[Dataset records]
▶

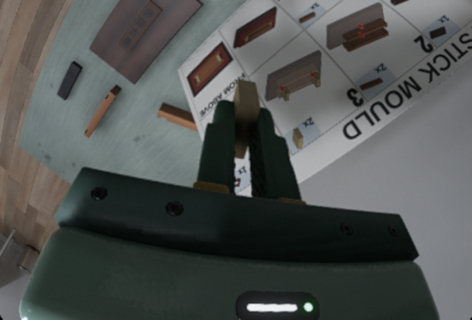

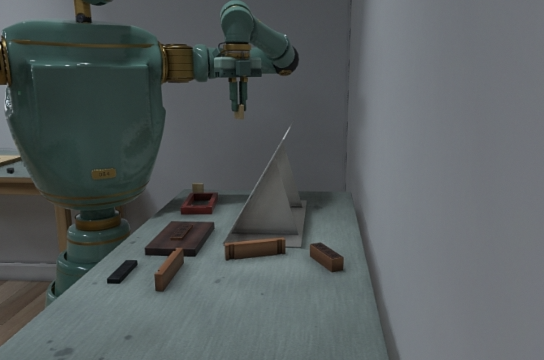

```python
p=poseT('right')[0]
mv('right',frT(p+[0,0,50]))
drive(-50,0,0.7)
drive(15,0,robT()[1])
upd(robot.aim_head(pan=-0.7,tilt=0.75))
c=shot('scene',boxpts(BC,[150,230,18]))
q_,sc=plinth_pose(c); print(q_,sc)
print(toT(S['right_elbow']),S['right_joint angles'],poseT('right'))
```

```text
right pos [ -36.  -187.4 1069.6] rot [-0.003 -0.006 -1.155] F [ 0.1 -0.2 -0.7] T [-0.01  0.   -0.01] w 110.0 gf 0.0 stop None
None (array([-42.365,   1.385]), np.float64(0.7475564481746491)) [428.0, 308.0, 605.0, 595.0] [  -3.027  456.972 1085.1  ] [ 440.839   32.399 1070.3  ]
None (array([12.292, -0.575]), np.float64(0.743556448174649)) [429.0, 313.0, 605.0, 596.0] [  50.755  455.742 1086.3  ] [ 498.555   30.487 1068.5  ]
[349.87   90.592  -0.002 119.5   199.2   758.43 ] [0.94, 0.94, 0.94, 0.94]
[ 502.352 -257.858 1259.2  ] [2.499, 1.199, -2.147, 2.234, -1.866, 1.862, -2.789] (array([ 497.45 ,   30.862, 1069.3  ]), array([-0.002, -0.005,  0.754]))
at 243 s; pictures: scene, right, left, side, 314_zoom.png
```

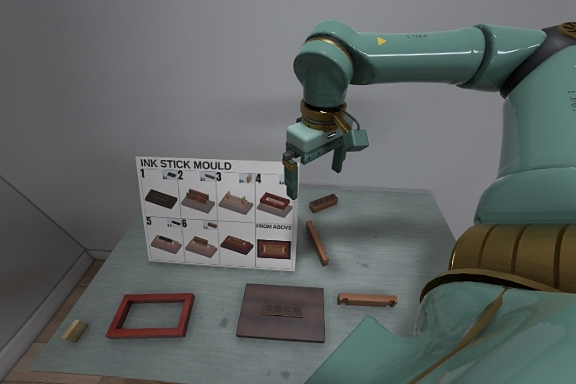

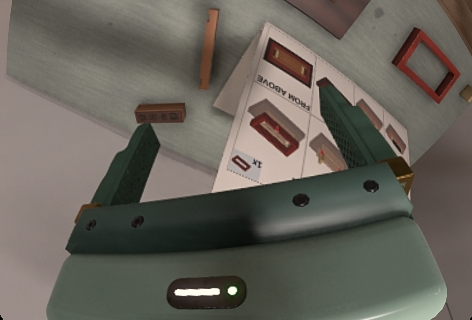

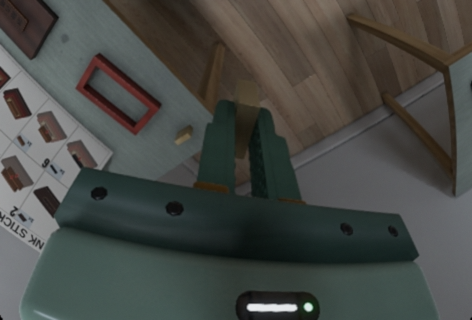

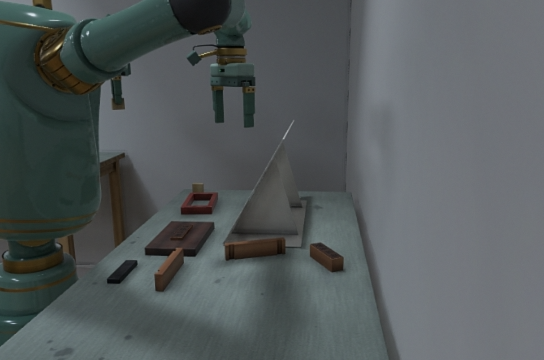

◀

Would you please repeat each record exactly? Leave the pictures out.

```python
p=poseT('right')[0]
mv('right',frT(p+[0,0,50]))
drive(-50,0,0.7)
drive(15,0,robT()[1])
upd(robot.aim_head(pan=-0.7,tilt=0.75))
c=shot('scene',boxpts(BC,[150,230,18]))
q_,sc=plinth_pose(c); print(q_,sc)
print(toT(S['right_elbow']),S['right_joint angles'],poseT('right'))
```

```text
right pos [ -36.  -187.4 1069.6] rot [-0.003 -0.006 -1.155] F [ 0.1 -0.2 -0.7] T [-0.01  0.   -0.01] w 110.0 gf 0.0 stop None
None (array([-42.365,   1.385]), np.float64(0.7475564481746491)) [428.0, 308.0, 605.0, 595.0] [  -3.027  456.972 1085.1  ] [ 440.839   32.399 1070.3  ]
None (array([12.292, -0.575]), np.float64(0.743556448174649)) [429.0, 313.0, 605.0, 596.0] [  50.755  455.742 1086.3  ] [ 498.555   30.487 1068.5  ]
[349.87   90.592  -0.002 119.5   199.2   758.43 ] [0.94, 0.94, 0.94, 0.94]
[ 502.352 -257.858 1259.2  ] [2.499, 1.199, -2.147, 2.234, -1.866, 1.862, -2.789] (array([ 497.45 ,   30.862, 1069.3  ]), array([-0.002, -0.005,  0.754]))
at 243 s; pictures: scene, right, left, side, 314_zoom.png
```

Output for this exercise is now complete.